We're political. But we don't "do politics" like other places on the web.
Some people like to play politics. They approach public questions like this is a team sport, tossing talking points at each other. The only thing they see at stake in the answers is a strategic win for one party over another.
That's political entertainment. We're interested in political knowledge.
Knowledge will forever govern ignorance; and a people who mean to be their own governors must arm themselves with the power which knowledge gives. —James Madison
Politicolor is a space for people who believe that participation in political life is how we contribute to one of the most important projects of mankind, self-government.
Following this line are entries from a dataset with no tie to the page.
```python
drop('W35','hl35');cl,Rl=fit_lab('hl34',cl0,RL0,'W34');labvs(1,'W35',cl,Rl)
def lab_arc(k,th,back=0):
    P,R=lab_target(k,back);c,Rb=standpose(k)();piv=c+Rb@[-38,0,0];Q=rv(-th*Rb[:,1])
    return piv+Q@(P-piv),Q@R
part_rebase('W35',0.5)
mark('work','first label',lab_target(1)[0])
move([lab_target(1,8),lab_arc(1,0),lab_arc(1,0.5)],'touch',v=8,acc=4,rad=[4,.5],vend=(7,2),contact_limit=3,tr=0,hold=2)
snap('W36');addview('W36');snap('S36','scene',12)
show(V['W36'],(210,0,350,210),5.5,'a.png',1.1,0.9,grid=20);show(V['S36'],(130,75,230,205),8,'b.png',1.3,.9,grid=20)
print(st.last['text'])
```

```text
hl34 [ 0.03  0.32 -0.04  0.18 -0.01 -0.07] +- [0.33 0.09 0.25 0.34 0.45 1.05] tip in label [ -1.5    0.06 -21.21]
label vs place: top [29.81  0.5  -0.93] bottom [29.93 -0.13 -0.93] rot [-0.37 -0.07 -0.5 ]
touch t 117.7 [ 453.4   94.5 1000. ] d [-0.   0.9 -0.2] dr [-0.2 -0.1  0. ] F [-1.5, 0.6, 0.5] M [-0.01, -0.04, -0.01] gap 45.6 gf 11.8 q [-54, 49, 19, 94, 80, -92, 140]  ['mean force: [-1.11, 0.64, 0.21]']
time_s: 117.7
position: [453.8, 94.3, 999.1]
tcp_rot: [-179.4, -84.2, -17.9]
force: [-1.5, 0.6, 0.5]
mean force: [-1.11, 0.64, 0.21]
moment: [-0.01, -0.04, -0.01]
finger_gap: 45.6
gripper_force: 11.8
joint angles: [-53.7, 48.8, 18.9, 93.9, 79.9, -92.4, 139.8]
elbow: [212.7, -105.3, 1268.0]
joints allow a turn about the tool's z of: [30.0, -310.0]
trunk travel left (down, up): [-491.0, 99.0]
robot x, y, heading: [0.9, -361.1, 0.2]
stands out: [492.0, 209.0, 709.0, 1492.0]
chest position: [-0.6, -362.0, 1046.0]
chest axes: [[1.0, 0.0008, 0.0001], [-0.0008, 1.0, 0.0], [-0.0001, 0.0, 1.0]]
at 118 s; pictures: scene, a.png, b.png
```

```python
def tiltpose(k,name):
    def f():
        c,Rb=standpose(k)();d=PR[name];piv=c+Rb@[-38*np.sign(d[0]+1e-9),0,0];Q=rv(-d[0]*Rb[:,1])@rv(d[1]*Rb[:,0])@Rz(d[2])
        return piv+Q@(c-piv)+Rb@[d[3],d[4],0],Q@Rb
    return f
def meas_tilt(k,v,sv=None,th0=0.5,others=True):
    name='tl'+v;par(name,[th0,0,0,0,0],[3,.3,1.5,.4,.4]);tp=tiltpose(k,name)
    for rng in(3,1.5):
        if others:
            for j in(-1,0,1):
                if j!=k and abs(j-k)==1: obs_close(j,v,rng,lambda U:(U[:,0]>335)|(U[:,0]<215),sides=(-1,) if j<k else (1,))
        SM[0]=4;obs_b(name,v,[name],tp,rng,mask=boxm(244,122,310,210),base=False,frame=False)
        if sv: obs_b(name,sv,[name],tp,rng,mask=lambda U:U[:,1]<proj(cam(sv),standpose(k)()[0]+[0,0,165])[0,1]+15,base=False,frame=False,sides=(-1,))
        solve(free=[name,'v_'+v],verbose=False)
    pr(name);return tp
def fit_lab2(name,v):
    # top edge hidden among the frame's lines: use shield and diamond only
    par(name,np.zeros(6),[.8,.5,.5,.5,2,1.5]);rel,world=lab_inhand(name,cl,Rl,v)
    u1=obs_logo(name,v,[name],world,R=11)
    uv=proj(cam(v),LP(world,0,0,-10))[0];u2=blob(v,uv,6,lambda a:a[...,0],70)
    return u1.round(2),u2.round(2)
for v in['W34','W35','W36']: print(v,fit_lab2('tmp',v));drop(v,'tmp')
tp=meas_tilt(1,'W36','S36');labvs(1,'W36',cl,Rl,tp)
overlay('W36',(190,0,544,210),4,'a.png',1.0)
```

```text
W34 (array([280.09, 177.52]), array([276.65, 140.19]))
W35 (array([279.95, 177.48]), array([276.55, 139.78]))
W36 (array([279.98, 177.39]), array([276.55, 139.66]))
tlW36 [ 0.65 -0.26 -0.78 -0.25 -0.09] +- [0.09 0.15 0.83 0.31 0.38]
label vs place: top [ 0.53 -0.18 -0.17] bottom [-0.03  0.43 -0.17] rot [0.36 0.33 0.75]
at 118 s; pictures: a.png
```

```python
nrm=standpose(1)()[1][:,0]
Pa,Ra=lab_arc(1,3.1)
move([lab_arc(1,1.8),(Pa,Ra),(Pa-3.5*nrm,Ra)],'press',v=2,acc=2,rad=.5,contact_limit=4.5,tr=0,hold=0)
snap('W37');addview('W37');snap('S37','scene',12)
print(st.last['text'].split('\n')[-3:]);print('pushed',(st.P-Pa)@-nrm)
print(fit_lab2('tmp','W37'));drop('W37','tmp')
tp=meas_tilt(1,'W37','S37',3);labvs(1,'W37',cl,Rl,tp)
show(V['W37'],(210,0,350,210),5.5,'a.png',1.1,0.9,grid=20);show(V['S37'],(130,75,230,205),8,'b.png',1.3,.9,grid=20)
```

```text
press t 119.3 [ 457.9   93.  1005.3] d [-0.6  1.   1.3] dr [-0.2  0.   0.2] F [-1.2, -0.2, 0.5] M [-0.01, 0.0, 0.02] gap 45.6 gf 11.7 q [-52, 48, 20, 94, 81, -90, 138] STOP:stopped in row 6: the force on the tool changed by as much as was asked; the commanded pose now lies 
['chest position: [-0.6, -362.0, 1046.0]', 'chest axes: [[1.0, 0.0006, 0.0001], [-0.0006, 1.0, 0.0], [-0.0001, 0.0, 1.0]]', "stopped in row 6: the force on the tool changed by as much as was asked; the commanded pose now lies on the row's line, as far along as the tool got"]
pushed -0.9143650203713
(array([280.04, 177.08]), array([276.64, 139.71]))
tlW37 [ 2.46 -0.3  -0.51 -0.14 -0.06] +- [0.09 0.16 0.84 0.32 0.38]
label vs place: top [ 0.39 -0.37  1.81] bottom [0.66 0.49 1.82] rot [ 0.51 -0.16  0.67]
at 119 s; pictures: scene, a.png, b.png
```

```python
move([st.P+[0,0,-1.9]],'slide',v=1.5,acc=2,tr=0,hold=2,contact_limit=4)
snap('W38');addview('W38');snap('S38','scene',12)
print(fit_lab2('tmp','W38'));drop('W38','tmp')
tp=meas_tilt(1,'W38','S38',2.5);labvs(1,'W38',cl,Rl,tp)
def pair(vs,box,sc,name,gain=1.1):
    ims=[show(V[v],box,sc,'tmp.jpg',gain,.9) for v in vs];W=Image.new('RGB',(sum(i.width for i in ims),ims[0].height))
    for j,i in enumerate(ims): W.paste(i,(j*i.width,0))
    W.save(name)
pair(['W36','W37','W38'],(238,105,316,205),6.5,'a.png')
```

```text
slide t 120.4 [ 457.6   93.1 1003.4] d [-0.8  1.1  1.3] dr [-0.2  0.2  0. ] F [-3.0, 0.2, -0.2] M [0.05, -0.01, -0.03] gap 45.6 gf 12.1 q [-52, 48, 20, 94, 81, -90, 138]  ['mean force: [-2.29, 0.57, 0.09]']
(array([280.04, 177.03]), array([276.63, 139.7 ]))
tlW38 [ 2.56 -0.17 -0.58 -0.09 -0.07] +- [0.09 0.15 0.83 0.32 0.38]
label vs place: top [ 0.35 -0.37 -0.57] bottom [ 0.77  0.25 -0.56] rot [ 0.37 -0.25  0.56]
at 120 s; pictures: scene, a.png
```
This makes Politicolor an act of resistance too.
Politicolor calls together a community interested in understanding political life through curiosity and open inquiry. We believe in the power of thinking together.
Politicolor will help you tune your attention to the questions, ideas, and good work of a political life worth sharing.
Let's make thinking together our shared mission.
We want to make it easier to join forces, compare notes, and focus our public attention on questions that shape political life. Subscribe to Politicolor to follow our efforts, including:
Questions of Civic Proportions Newsletter, published twice each month
- A recurring invitation to think together with an editor's note addressed to a civic-minded community, and
- A short reading list that aims to reframe a persistent headline as an open inquiry into American political thought and constitutional questions
- A recommended link or two for believing in democracy
#CitizensRead Book Club, sharing a commitment to reading as a civic duty
- A curated reading list for an engaged citizenry that follows policy issues of the moment as well as questions that ground the work of political life
- Regular posts reflecting on recent titles read and offereing invitations to online book club events focused on specific titles
Civic Questions Studio, a learning community where we make a shared inquiry into questions of political life
- A focused online space where our online Book Clubs meet and members can share their interests in further learning
Why is this about color?
Plato started it. He described democracy as “the fairest of the regimes… Just like a many-colored cloak decorated in all hues."
Also, Politicolor got its start in 2007 through a learning community that gathered for the National Academy for Civics and Government in Los Angeles, California. In that classroom, a model of political order as seven boxes of different colors guided our study. Each color in that model represented a different relationship for a constitutional citizen.
The more scientific thinkers amongst us know that light comes to us as a result of different colors too. James Madison often described the work of self-government as fighting the darkness with light.
We imagine Politicolor as a shared effort to bring light to the public mind.
Who are the people behind Politicolor?
Shellee O'Brien, Founding Editor
Shellee has made a career of civic life. A former classroom teacher, she decided to collect her own experiences in everything we call political. She has worked to implement policy at the state level, organized local campaigns, and managed volunteer teams.
Shellee completed her PhD in Political Science (American Political Thought) at the University of Houston and has worked as faculty at the National Academy for Civics and Government, funded by the National Endowment for the Humanities (2003-2017).
Keith Gall, Contributing Writer
A former Montessori teacher from suburban Detroit, Keith survived the National Academy in 2007 and subsequently returned to work as faculty. In one crucial way, Politicolor owes its beginnings to a photo essay Keith created during his first week as a citizen-scholar at the National Academy.
The first post on the site, Keith’s “A Day at the Beach” offers insight into what it looks like to study at the National Academy. You start to see political theory in everything.
National Academy for Civics and Government Alumni, Guest Writers
A Summer Institute on “Political and Constitutional Theory for Citizens,” the National Academy for Civics and Government first convened in 1997. The last NEH-funded session in 2017 marked the 16th session led by Will Harris from the University of Pennsylvania, currently the Academic Director at the International Civil Rights Center and Museum.
The National Academy now represents a learning community of 300+ educators who continue to seek out opportunities to discuss American political life.